Logo que adentrou no terreno dos longas, Godard ganhou o prêmio de melhor direção em Berlim, numa coroação de "Acossado". Este ano, ele ainda entrou no cardápio Berlinale Classics com "Nossa Música" ("Notre Musique", 2004), que regressa em cópia nova, prestes a rodar o planeta, começando pela França, onde ele construiu sua trajetória, como crítico e como artista visual. "As pessoas vivem a me perguntar sobre o que houve no mundo em 1968, mas eu ando bem ocupado a viver o agora. Fiz, sim, parte daquele tempo, quando não se aprendia cinema em escolas, mas sim vendo filmes… às vezes os filmes mais obscuros… e tentando extrair sentido deles, isolando cada imagem", afirmou o cineasta em Cannes, em 2018, ao ser premiado com uma Palma Honorária por "Imagem e Palavra" (2018).

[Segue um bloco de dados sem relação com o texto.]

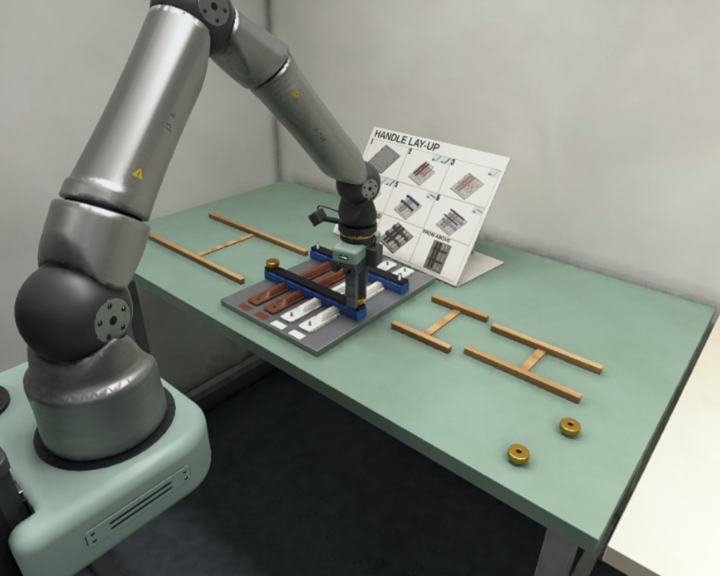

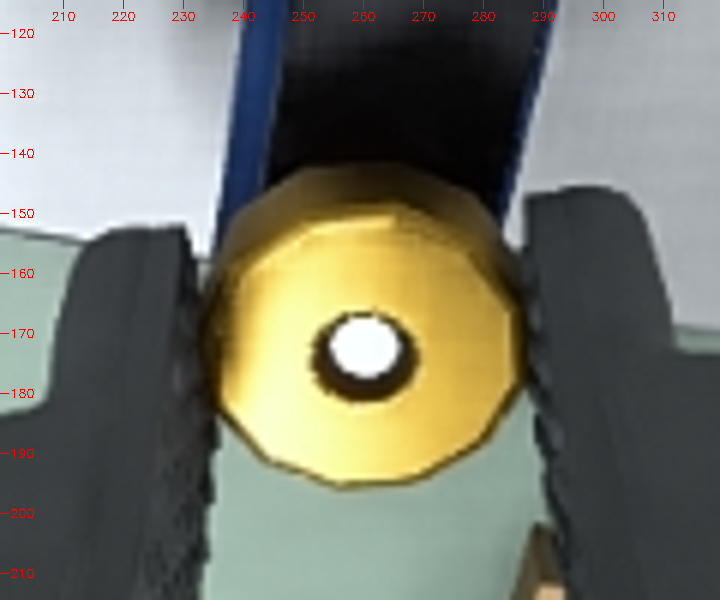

Em outubro de 2019, a "Cahiers du Cinéma" dedicou sua capa ao diretor suíço (nascido em Paris, em 1930) de carona na chegada de "Imagem e palavra" a um pequeno circuito francês e ao menu da Netflix. "Le livre d'image" - com cenas do clássico "Johnny Guitar" (1954), de Nicholas Ray, em seu explosivo miolo semiótico. A reportagem é fruto de um delicado trabalho dos críticos Stéphane Delorme Joachim Lepastier, que bateram um longo papo com o filósofo da cinemática. A dupla arranca dele reflexões sobre realizadores que merecem uma revisão (como Frank Borzage, de "Depois do casamento" e "Homens de Amanhã") e sobre atrizes capazes de desafiar paradigmas dos códigos de naturalismo (como Adèle Haenel). E fala muito, durante a conversa, sobre dogmas da produção digital.

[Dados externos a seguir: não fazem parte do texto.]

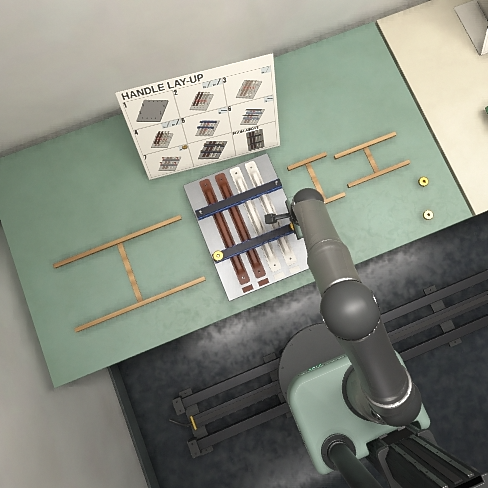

Há quatro anos, em Cannes, o homem por trás de joias como "O Desprezo" (1963) concedeu uma coletiva de imprensa virtual via Facetime. Ele recusou-se a sair do pequeno escritório onde trabalha, na Suíça, e conversou com a imprensa por Skype, abrindo reflexões sobre o onipresente imperialismo do cinema americano. Enfim, é o que ele sempre fez, desde "Acossado".
"Falam por aí que o cinema acabou, mas teve um produtor que quis me bancar e há um festival como Cannes, e como Berlim, interessado em me exibir. Talvez a presença de um filme como 'Imagem e Palavra' em Cannes seja apenas ação publicitaria, pois eu não sei se tem lugar para ele, e para mim, nas salas de exibição. Mas, na minha idade, o que me interessa é falar do que eu observo nos processos sociais: palavras não são um sinônimo de linguagem, pois linguagem é um conjunto de procedimentos de como empregamos signos. O problema é que as pessoas articulam esses signos sem a coragem de fantasiar o que aconteceria se as convenções fossem usadas de outra maneira. Eu faço filmes porque ainda tenho coragem", disse o mais emblemático e polêmico representante da Nouvelle Vague, que concedeu uma live, em plena pandemia, para repensar a urgência do cinema em tempos de crise.
Seu "the end" é mais um happening de uma estrada pavimentada pela invenção.